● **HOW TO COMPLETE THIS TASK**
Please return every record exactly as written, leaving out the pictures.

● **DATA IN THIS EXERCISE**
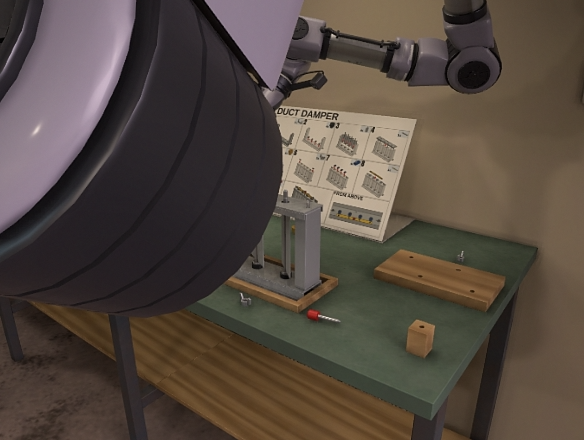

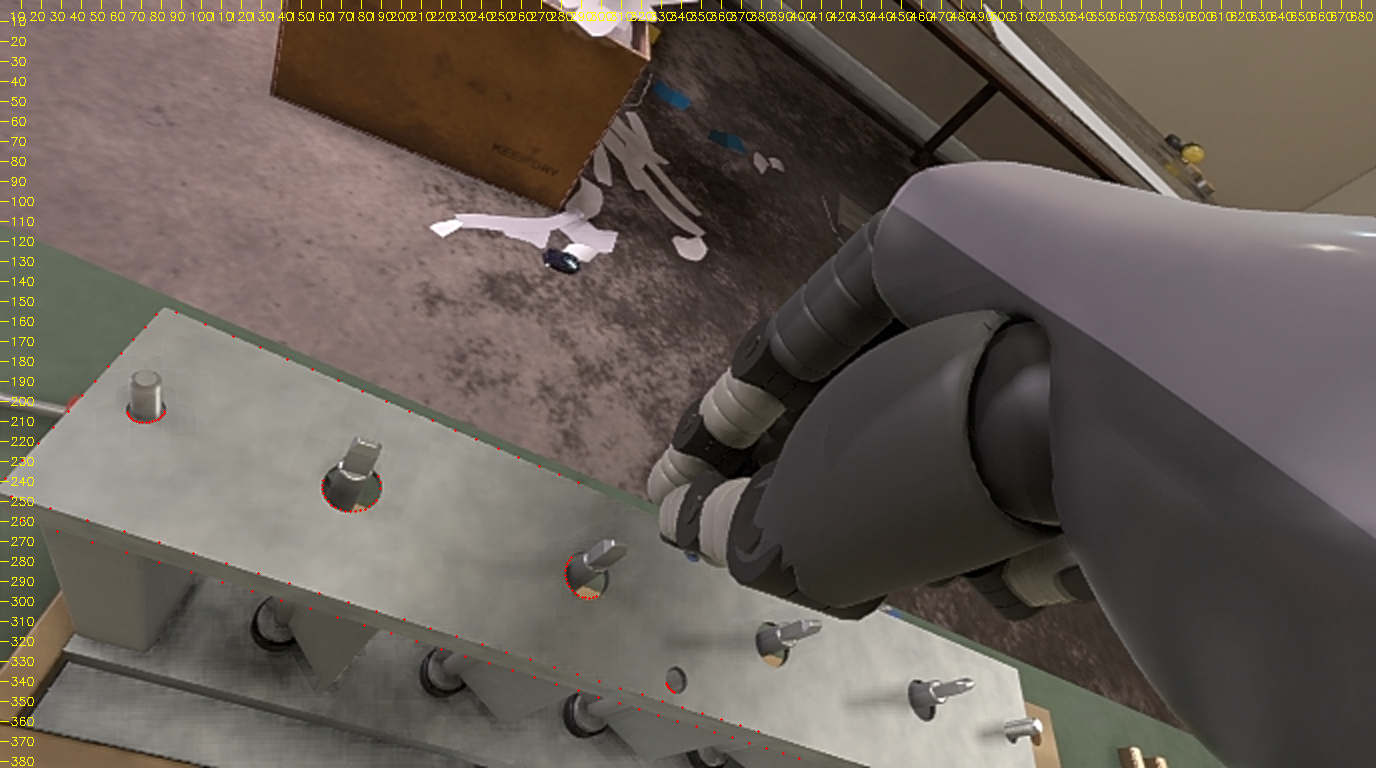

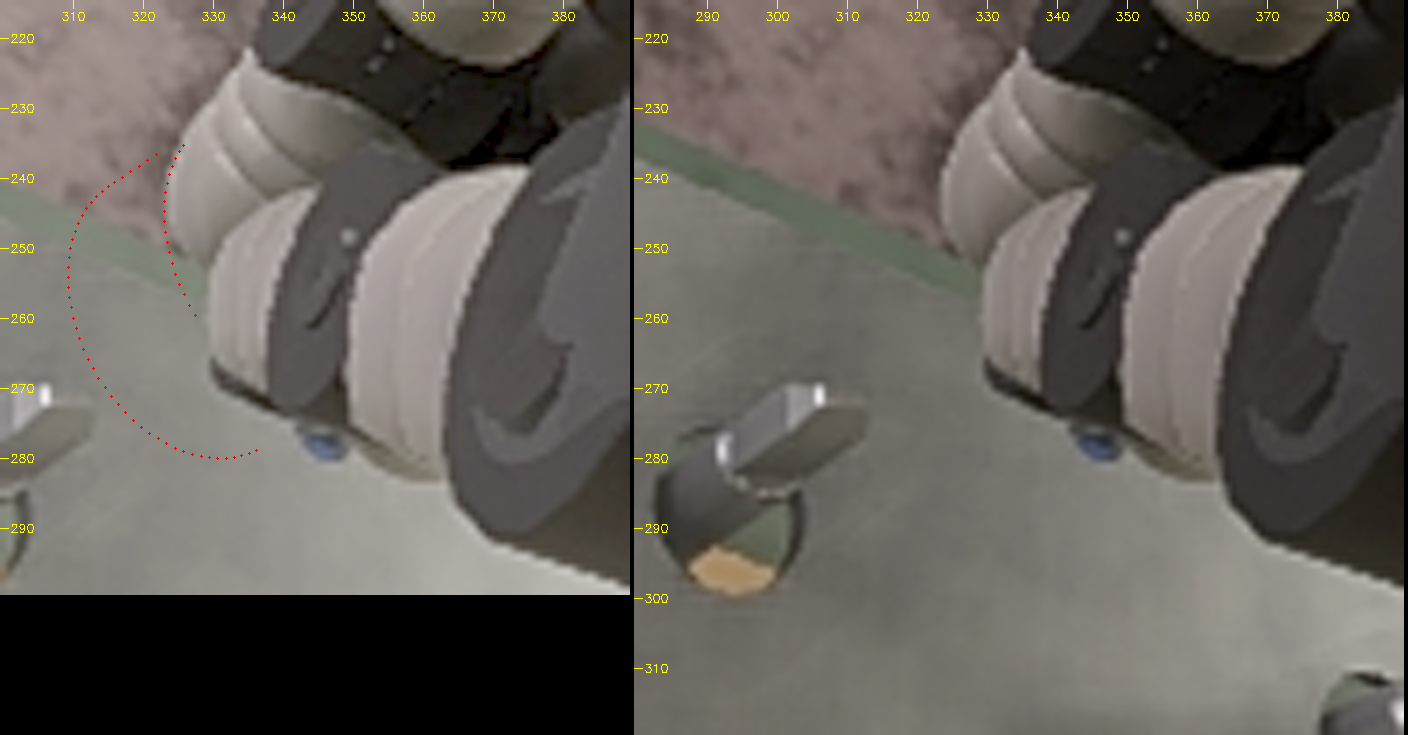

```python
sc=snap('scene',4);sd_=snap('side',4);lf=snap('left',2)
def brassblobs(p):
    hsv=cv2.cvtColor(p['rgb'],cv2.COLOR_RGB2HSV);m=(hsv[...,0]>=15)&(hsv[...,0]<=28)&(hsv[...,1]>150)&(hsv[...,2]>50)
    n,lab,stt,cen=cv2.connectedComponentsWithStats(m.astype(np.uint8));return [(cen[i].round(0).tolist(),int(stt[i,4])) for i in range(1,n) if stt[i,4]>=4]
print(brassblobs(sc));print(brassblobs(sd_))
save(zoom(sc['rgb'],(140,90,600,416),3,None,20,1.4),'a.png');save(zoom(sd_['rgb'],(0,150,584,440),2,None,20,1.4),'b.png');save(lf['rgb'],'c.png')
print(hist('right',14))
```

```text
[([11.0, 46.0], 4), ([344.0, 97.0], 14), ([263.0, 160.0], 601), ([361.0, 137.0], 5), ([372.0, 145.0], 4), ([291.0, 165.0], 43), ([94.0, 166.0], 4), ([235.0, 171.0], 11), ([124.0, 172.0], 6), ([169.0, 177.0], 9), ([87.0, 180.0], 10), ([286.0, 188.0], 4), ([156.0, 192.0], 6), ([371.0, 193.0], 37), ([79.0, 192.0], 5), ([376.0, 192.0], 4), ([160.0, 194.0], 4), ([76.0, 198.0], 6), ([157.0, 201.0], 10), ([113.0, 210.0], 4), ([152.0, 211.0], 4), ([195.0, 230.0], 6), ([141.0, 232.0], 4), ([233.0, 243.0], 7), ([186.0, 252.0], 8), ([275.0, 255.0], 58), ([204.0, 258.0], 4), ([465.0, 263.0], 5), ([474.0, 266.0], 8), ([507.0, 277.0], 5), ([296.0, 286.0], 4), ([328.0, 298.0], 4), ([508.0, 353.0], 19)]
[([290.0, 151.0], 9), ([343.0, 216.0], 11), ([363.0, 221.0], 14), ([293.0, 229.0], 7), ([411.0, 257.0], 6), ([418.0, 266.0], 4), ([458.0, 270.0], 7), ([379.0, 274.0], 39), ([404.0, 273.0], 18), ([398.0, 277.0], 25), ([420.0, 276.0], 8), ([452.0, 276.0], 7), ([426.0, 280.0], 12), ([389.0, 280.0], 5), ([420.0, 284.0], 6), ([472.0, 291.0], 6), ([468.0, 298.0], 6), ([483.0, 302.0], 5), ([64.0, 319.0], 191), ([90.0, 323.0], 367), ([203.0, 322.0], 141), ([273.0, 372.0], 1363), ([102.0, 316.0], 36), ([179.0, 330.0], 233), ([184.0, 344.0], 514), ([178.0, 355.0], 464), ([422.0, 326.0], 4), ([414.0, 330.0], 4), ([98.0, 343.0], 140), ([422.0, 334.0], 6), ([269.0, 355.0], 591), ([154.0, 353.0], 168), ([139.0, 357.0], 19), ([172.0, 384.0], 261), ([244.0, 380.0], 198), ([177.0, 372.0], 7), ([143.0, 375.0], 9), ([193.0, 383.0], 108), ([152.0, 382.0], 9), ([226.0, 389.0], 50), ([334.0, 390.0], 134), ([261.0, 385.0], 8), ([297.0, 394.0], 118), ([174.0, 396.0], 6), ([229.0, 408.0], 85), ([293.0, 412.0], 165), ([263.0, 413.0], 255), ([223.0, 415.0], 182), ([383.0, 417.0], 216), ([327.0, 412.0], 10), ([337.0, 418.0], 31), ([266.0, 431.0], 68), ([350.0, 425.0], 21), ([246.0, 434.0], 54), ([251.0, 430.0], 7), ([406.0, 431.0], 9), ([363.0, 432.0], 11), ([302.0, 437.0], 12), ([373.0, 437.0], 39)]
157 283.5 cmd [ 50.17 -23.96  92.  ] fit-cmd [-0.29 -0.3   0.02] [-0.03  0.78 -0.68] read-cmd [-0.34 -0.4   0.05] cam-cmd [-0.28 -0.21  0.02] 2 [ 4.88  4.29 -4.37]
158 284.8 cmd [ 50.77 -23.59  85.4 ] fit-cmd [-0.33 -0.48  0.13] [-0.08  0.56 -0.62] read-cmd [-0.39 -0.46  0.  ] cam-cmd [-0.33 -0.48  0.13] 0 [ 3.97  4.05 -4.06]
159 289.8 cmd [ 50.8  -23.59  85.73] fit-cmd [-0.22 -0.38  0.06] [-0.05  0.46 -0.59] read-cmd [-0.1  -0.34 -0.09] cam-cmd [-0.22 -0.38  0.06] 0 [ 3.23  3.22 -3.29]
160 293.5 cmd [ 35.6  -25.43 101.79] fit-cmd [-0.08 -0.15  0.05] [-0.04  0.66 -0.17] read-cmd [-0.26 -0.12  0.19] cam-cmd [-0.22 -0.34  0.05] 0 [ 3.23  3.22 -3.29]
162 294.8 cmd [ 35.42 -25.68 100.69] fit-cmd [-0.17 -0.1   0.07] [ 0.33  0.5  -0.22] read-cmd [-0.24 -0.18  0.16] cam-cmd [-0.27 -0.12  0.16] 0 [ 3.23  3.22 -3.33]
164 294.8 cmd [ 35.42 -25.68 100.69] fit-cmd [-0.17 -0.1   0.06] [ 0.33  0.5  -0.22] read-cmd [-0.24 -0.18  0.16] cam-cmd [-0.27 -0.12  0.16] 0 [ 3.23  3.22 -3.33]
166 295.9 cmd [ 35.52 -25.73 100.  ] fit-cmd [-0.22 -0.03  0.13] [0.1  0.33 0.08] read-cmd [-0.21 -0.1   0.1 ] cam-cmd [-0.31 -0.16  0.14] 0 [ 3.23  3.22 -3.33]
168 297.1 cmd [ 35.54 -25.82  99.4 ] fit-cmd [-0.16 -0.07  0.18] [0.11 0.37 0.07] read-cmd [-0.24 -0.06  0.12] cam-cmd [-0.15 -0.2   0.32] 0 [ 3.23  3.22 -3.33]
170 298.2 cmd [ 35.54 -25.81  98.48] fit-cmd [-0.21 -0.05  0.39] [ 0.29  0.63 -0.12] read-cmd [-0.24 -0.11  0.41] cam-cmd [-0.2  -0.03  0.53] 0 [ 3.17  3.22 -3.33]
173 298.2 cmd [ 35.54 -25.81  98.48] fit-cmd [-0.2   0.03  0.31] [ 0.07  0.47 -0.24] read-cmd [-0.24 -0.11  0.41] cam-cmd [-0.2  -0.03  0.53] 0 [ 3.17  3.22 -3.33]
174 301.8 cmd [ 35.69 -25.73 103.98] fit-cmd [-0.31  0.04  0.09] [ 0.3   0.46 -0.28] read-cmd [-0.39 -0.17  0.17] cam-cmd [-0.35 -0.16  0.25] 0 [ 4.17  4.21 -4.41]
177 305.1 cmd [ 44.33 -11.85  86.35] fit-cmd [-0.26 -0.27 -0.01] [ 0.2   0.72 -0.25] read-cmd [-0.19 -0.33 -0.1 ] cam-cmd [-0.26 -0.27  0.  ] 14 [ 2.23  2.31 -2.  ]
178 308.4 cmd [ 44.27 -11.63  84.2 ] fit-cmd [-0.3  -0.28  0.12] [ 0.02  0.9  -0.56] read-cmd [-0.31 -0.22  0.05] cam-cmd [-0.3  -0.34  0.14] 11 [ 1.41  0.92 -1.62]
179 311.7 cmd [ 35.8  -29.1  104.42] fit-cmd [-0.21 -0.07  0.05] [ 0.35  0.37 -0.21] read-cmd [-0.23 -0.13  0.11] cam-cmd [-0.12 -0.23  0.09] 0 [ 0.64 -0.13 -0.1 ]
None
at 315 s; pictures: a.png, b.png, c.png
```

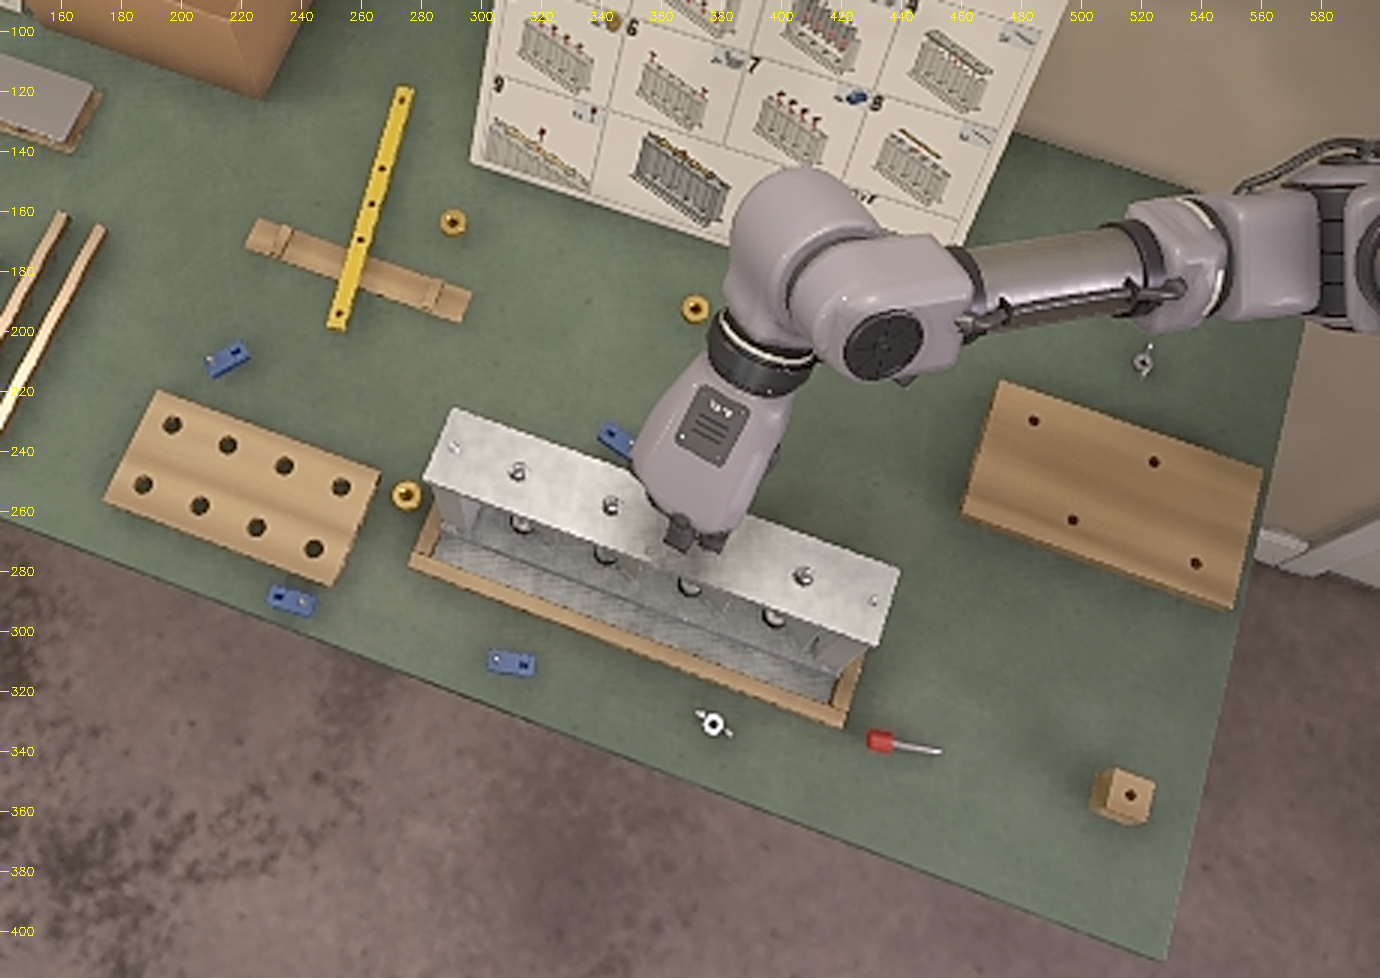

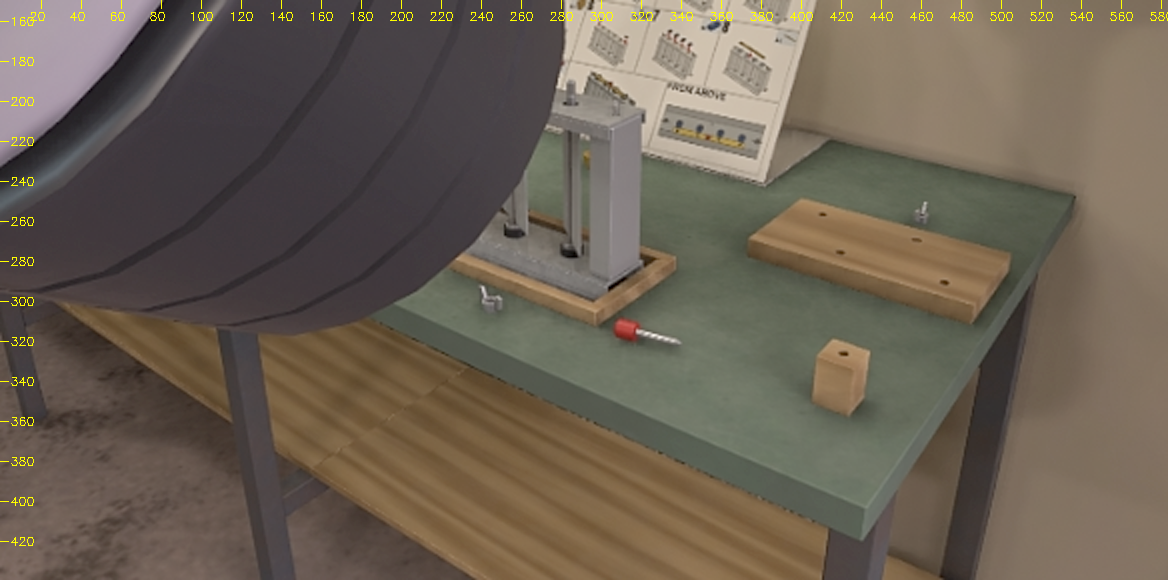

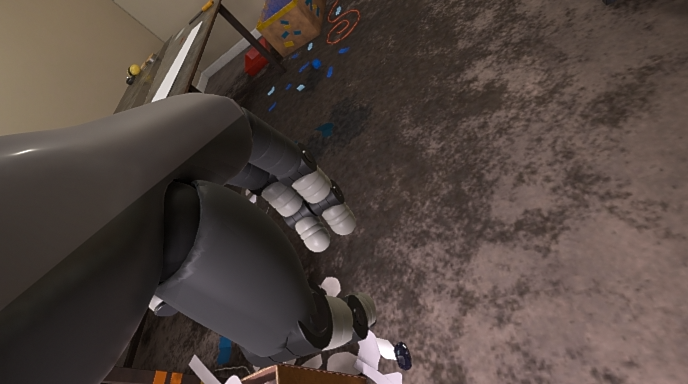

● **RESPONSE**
```python
sc=snap('scene',4);sd_=snap('side',4);lf=snap('left',2)
def brassblobs(p):
    hsv=cv2.cvtColor(p['rgb'],cv2.COLOR_RGB2HSV);m=(hsv[...,0]>=15)&(hsv[...,0]<=28)&(hsv[...,1]>150)&(hsv[...,2]>50)
    n,lab,stt,cen=cv2.connectedComponentsWithStats(m.astype(np.uint8));return [(cen[i].round(0).tolist(),int(stt[i,4])) for i in range(1,n) if stt[i,4]>=4]
print(brassblobs(sc));print(brassblobs(sd_))
save(zoom(sc['rgb'],(140,90,600,416),3,None,20,1.4),'a.png');save(zoom(sd_['rgb'],(0,150,584,440),2,None,20,1.4),'b.png');save(lf['rgb'],'c.png')
print(hist('right',14))
```

```text
[([11.0, 46.0], 4), ([344.0, 97.0], 14), ([263.0, 160.0], 601), ([361.0, 137.0], 5), ([372.0, 145.0], 4), ([291.0, 165.0], 43), ([94.0, 166.0], 4), ([235.0, 171.0], 11), ([124.0, 172.0], 6), ([169.0, 177.0], 9), ([87.0, 180.0], 10), ([286.0, 188.0], 4), ([156.0, 192.0], 6), ([371.0, 193.0], 37), ([79.0, 192.0], 5), ([376.0, 192.0], 4), ([160.0, 194.0], 4), ([76.0, 198.0], 6), ([157.0, 201.0], 10), ([113.0, 210.0], 4), ([152.0, 211.0], 4), ([195.0, 230.0], 6), ([141.0, 232.0], 4), ([233.0, 243.0], 7), ([186.0, 252.0], 8), ([275.0, 255.0], 58), ([204.0, 258.0], 4), ([465.0, 263.0], 5), ([474.0, 266.0], 8), ([507.0, 277.0], 5), ([296.0, 286.0], 4), ([328.0, 298.0], 4), ([508.0, 353.0], 19)]
[([290.0, 151.0], 9), ([343.0, 216.0], 11), ([363.0, 221.0], 14), ([293.0, 229.0], 7), ([411.0, 257.0], 6), ([418.0, 266.0], 4), ([458.0, 270.0], 7), ([379.0, 274.0], 39), ([404.0, 273.0], 18), ([398.0, 277.0], 25), ([420.0, 276.0], 8), ([452.0, 276.0], 7), ([426.0, 280.0], 12), ([389.0, 280.0], 5), ([420.0, 284.0], 6), ([472.0, 291.0], 6), ([468.0, 298.0], 6), ([483.0, 302.0], 5), ([64.0, 319.0], 191), ([90.0, 323.0], 367), ([203.0, 322.0], 141), ([273.0, 372.0], 1363), ([102.0, 316.0], 36), ([179.0, 330.0], 233), ([184.0, 344.0], 514), ([178.0, 355.0], 464), ([422.0, 326.0], 4), ([414.0, 330.0], 4), ([98.0, 343.0], 140), ([422.0, 334.0], 6), ([269.0, 355.0], 591), ([154.0, 353.0], 168), ([139.0, 357.0], 19), ([172.0, 384.0], 261), ([244.0, 380.0], 198), ([177.0, 372.0], 7), ([143.0, 375.0], 9), ([193.0, 383.0], 108), ([152.0, 382.0], 9), ([226.0, 389.0], 50), ([334.0, 390.0], 134), ([261.0, 385.0], 8), ([297.0, 394.0], 118), ([174.0, 396.0], 6), ([229.0, 408.0], 85), ([293.0, 412.0], 165), ([263.0, 413.0], 255), ([223.0, 415.0], 182), ([383.0, 417.0], 216), ([327.0, 412.0], 10), ([337.0, 418.0], 31), ([266.0, 431.0], 68), ([350.0, 425.0], 21), ([246.0, 434.0], 54), ([251.0, 430.0], 7), ([406.0, 431.0], 9), ([363.0, 432.0], 11), ([302.0, 437.0], 12), ([373.0, 437.0], 39)]
157 283.5 cmd [ 50.17 -23.96  92.  ] fit-cmd [-0.29 -0.3   0.02] [-0.03  0.78 -0.68] read-cmd [-0.34 -0.4   0.05] cam-cmd [-0.28 -0.21  0.02] 2 [ 4.88  4.29 -4.37]
158 284.8 cmd [ 50.77 -23.59  85.4 ] fit-cmd [-0.33 -0.48  0.13] [-0.08  0.56 -0.62] read-cmd [-0.39 -0.46  0.  ] cam-cmd [-0.33 -0.48  0.13] 0 [ 3.97  4.05 -4.06]
159 289.8 cmd [ 50.8  -23.59  85.73] fit-cmd [-0.22 -0.38  0.06] [-0.05  0.46 -0.59] read-cmd [-0.1  -0.34 -0.09] cam-cmd [-0.22 -0.38  0.06] 0 [ 3.23  3.22 -3.29]
160 293.5 cmd [ 35.6  -25.43 101.79] fit-cmd [-0.08 -0.15  0.05] [-0.04  0.66 -0.17] read-cmd [-0.26 -0.12  0.19] cam-cmd [-0.22 -0.34  0.05] 0 [ 3.23  3.22 -3.29]
162 294.8 cmd [ 35.42 -25.68 100.69] fit-cmd [-0.17 -0.1   0.07] [ 0.33  0.5  -0.22] read-cmd [-0.24 -0.18  0.16] cam-cmd [-0.27 -0.12  0.16] 0 [ 3.23  3.22 -3.33]
164 294.8 cmd [ 35.42 -25.68 100.69] fit-cmd [-0.17 -0.1   0.06] [ 0.33  0.5  -0.22] read-cmd [-0.24 -0.18  0.16] cam-cmd [-0.27 -0.12  0.16] 0 [ 3.23  3.22 -3.33]
166 295.9 cmd [ 35.52 -25.73 100.  ] fit-cmd [-0.22 -0.03  0.13] [0.1  0.33 0.08] read-cmd [-0.21 -0.1   0.1 ] cam-cmd [-0.31 -0.16  0.14] 0 [ 3.23  3.22 -3.33]
168 297.1 cmd [ 35.54 -25.82  99.4 ] fit-cmd [-0.16 -0.07  0.18] [0.11 0.37 0.07] read-cmd [-0.24 -0.06  0.12] cam-cmd [-0.15 -0.2   0.32] 0 [ 3.23  3.22 -3.33]
170 298.2 cmd [ 35.54 -25.81  98.48] fit-cmd [-0.21 -0.05  0.39] [ 0.29  0.63 -0.12] read-cmd [-0.24 -0.11  0.41] cam-cmd [-0.2  -0.03  0.53] 0 [ 3.17  3.22 -3.33]
173 298.2 cmd [ 35.54 -25.81  98.48] fit-cmd [-0.2   0.03  0.31] [ 0.07  0.47 -0.24] read-cmd [-0.24 -0.11  0.41] cam-cmd [-0.2  -0.03  0.53] 0 [ 3.17  3.22 -3.33]
174 301.8 cmd [ 35.69 -25.73 103.98] fit-cmd [-0.31  0.04  0.09] [ 0.3   0.46 -0.28] read-cmd [-0.39 -0.17  0.17] cam-cmd [-0.35 -0.16  0.25] 0 [ 4.17  4.21 -4.41]
177 305.1 cmd [ 44.33 -11.85  86.35] fit-cmd [-0.26 -0.27 -0.01] [ 0.2   0.72 -0.25] read-cmd [-0.19 -0.33 -0.1 ] cam-cmd [-0.26 -0.27  0.  ] 14 [ 2.23  2.31 -2.  ]
178 308.4 cmd [ 44.27 -11.63  84.2 ] fit-cmd [-0.3  -0.28  0.12] [ 0.02  0.9  -0.56] read-cmd [-0.31 -0.22  0.05] cam-cmd [-0.3  -0.34  0.14] 11 [ 1.41  0.92 -1.62]
179 311.7 cmd [ 35.8  -29.1  104.42] fit-cmd [-0.21 -0.07  0.05] [ 0.35  0.37 -0.21] read-cmd [-0.23 -0.13  0.11] cam-cmd [-0.12 -0.23  0.09] 0 [ 0.64 -0.13 -0.1 ]
None
at 315 s; pictures: a.png, b.png, c.png
```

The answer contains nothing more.